Поощрительно-побудительных импульсов отца было бесчисленное множество. Вовлекая его в дела армии и управления государством, царь всячески подчеркивал, что Александр призван к выдающейся миссии. Достаточно вспомнить, как Филипп однажды решился доверить Александру самый важный и опасный участок в серьезном сражении с союзными греческими войсками‚ назначив восемнадцатилетнего сына командиром тяжелой конницы. Этот случай вообще едва ли не самый уникальный во всей биографии полководца, ибо не будь решительной победы в тот день, преобразователя карты Древнего мира из него могло бы не получиться. В истории формирования гениальных натур, пожалуй, трудно найти более яркий случай, ибо после такой победы человек уже не способен смириться с поражением.
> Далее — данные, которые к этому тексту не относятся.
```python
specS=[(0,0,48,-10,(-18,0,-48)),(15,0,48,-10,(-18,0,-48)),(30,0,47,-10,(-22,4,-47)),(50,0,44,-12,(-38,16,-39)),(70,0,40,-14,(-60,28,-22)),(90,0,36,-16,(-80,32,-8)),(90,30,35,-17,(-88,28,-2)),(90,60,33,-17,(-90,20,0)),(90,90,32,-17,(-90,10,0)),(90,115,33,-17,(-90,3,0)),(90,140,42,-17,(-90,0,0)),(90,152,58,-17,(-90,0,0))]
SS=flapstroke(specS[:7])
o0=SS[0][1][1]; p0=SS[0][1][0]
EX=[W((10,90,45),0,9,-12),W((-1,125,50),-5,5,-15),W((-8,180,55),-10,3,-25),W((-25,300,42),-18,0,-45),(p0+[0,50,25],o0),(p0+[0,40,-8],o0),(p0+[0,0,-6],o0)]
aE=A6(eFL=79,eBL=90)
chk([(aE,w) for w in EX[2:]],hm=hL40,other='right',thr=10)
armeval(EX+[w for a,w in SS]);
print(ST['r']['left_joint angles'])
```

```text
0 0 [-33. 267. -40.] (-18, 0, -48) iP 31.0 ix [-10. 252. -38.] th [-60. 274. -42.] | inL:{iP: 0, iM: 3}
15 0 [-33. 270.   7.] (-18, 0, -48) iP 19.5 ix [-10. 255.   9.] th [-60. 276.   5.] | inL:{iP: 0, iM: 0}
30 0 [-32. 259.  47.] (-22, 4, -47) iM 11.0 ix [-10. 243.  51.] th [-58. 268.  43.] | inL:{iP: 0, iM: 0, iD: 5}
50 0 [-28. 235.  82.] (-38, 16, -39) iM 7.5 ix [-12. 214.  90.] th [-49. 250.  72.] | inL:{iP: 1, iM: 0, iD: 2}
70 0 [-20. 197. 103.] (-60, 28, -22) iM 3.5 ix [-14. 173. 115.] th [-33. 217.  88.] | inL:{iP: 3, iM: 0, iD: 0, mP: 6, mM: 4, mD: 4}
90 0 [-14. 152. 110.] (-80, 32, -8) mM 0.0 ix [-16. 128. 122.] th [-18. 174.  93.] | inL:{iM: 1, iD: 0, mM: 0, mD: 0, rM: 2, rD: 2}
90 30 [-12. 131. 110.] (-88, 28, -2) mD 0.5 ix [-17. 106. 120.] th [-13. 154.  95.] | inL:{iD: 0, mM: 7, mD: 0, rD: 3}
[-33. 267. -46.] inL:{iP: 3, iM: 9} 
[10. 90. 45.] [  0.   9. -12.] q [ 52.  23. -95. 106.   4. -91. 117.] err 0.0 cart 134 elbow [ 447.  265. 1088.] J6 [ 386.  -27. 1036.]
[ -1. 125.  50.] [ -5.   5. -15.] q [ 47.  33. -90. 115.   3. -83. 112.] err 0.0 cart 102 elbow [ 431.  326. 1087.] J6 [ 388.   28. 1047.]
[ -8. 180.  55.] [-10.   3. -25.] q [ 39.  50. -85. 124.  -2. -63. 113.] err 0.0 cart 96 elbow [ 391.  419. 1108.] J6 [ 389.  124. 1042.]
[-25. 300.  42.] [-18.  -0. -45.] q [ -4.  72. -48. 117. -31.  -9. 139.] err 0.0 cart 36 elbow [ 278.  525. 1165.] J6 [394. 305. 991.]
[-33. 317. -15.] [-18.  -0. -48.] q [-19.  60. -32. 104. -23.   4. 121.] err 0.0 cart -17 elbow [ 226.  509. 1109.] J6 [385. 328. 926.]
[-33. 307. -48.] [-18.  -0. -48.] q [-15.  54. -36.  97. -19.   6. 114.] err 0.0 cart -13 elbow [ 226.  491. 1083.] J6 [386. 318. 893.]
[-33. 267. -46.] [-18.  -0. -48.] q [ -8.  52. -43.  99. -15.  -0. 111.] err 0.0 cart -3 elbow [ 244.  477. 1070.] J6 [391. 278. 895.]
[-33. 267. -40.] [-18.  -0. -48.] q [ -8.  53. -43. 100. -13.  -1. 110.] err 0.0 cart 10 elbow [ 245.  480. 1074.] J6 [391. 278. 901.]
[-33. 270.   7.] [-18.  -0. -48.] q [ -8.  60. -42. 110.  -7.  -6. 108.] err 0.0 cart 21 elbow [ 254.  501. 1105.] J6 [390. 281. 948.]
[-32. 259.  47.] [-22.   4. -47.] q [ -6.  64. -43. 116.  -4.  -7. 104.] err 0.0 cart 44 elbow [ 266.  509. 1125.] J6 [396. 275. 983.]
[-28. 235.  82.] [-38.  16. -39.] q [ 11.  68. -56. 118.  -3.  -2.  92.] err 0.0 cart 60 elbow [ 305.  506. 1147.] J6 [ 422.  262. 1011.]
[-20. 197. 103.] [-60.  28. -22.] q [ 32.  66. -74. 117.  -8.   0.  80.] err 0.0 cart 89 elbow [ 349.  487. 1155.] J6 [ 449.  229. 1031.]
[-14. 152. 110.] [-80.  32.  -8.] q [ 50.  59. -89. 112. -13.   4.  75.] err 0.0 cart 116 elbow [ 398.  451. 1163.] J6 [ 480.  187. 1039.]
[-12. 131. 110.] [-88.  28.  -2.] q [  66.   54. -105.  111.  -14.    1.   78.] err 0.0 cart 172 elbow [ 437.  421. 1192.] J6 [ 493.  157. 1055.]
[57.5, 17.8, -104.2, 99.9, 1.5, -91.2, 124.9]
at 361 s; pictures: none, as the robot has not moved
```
Говорили, что мудрый Филипп подстраховал Александра на этом чрезвычайно важном участке для дальнейшей судьбы всей Македонии: сына сопровождали в бою опытные полководцы.

4

Естественно, идея приобщения в свою профессиональную область распространяется на все виды деятельности, включая современные технологии. Естественно, что в таких случаях дети должны изначально быть нацелены на развитие дела своих родителей, как, например, Фердинанд Порше, прославленный конструктор самого популярного автомобиля ХХ столетия – «фольксваген-жук», или владелец медиа-империи Руперт Мердок. Рассмотрим детальнее, как это было.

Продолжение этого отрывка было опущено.